- Developers: Argonaut Games; Argonaut Sheffield; Möbius Entertainment (GBA);
- Publishers: Electronic Arts; Lego Interactive; THQ (GBA); Feral Interactive (OS X);
- Platforms: GameCube, Game Boy Advance, Mac OS X, PlayStation 2, Xbox, Windows
- Release: Game Boy AdvanceNA: September 9, 2003; EU: September 26, 2003; GameCube, PlayStation 2, XboxEU: October 10, 2003 (PS2); EU: October 17, 2003 (Xbox); NA: October 20, 2003; EU: October 31, 2003 (GC); WindowsNA: October 28, 2003; EU: October 31, 2003; Mac OS XWW: January 22, 2005;
- Genre: Platform
- Mode: Single-player

= Bionicle (video game) =

2003 video game

Bionicle (also known as Bionicle: The Game) is a 2003 platform video game in the greater Bionicle franchise developed by Argonaut Games and published by Electronic Arts and Lego Interactive for GameCube, PlayStation 2, Xbox, and Microsoft Windows. A port was released for Mac OS X, and a version was also developed for the Game Boy Advance. In the home console version, the player controls the Toa, elementally-powered warriors, as they traverse through levels; some levels are 3D platformers, while others utilize mechanics like snowboarding or lava surfing. The game's story, which takes creative liberties with the official Bionicle story, follows the Toa as they defend the island of Mata Nui from the return of the evil Makuta and his minions.

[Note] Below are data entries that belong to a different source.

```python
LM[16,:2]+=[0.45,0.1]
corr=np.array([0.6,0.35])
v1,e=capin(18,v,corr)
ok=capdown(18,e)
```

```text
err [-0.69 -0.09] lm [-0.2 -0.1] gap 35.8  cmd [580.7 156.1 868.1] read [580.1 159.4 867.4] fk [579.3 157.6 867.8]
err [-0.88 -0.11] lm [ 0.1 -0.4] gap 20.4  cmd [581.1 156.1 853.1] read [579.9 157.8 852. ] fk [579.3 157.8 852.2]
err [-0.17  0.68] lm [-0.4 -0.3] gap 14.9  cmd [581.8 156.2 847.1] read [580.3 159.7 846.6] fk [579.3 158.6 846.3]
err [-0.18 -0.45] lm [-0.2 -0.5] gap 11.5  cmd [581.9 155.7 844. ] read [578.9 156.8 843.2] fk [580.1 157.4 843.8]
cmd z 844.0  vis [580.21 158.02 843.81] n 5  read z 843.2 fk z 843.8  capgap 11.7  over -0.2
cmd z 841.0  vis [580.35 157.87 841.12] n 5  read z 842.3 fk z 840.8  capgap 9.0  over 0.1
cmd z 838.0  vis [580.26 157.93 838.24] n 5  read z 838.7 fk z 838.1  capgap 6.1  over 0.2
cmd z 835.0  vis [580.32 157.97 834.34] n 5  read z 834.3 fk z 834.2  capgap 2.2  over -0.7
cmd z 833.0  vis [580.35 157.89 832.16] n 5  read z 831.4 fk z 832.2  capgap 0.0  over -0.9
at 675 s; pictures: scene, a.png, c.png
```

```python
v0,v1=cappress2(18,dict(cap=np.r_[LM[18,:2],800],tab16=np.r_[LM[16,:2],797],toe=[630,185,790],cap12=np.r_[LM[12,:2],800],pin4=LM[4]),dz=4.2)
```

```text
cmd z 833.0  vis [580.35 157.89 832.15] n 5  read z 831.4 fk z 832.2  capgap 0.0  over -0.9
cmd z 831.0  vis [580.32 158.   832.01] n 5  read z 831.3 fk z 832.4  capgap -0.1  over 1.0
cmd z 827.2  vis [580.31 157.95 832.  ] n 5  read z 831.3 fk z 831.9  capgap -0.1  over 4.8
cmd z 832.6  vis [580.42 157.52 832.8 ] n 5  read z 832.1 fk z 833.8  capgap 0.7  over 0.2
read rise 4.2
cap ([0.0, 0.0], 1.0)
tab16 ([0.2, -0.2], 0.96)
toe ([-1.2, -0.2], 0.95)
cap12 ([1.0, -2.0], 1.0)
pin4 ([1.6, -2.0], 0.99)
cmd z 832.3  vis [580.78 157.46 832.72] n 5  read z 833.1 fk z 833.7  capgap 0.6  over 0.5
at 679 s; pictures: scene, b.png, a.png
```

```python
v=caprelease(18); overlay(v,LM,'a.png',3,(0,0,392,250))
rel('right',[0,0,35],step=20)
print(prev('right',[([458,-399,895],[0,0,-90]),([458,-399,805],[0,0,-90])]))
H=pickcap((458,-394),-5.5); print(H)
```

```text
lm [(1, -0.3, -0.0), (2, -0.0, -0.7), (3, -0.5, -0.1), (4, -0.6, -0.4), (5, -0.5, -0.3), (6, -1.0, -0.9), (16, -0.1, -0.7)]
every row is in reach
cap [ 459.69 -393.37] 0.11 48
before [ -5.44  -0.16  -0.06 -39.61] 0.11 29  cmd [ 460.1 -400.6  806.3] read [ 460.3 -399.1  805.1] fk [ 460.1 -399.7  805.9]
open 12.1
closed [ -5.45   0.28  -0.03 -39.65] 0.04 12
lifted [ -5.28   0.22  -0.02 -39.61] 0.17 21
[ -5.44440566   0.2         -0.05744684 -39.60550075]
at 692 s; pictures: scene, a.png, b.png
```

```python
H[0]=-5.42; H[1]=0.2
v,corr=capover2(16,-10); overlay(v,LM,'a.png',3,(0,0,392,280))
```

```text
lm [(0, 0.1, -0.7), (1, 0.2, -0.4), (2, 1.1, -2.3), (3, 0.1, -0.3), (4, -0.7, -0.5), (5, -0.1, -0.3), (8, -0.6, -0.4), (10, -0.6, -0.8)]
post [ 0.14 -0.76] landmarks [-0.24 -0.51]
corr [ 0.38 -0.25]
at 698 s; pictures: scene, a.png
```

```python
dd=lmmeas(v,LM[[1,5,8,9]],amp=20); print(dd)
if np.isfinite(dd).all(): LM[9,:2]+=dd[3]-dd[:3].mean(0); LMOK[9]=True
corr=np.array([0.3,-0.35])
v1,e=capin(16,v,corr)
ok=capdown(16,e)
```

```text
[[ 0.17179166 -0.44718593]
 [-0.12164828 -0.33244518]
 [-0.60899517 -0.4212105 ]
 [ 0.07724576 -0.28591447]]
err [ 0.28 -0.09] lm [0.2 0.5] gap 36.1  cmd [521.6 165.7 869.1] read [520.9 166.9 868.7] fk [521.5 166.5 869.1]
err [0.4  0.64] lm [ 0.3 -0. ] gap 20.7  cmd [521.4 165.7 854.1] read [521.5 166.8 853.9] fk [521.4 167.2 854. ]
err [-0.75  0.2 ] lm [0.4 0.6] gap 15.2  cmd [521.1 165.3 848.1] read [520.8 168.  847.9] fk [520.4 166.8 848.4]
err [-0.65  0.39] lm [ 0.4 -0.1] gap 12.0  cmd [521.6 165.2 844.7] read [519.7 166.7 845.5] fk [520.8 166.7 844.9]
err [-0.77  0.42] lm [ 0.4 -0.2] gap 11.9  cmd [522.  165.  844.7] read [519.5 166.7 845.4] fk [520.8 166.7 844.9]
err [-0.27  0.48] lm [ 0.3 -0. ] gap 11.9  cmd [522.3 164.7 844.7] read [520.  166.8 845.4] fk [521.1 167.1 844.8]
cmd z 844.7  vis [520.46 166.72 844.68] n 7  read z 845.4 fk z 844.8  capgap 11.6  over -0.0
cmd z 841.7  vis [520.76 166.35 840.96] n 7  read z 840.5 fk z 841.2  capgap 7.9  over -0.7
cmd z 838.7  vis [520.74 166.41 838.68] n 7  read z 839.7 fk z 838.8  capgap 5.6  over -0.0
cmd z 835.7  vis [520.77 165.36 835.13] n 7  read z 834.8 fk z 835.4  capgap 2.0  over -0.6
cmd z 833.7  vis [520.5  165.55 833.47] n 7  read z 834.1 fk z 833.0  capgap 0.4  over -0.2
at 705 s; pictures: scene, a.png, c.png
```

Bionicle received mixed to negative reviews from critics, who disliked its short length and camera angles. Some gameplay elements, like the elemental absorption mechanic, were viewed more favorably. Bionicle sold poorly upon its release, resulting in Argonaut not receiving any licensing royalties; the company would dissolve in August 2006. A tech demo for a sequel, tentatively titled Bionicle: City of Legends, was leaked online in 2012.

==Gameplay and plot==

A gameplay screenshot from Bionicle. The HUD in the upper left-hand corner features a damage bar on the top and an elemental energy meter on the bottom.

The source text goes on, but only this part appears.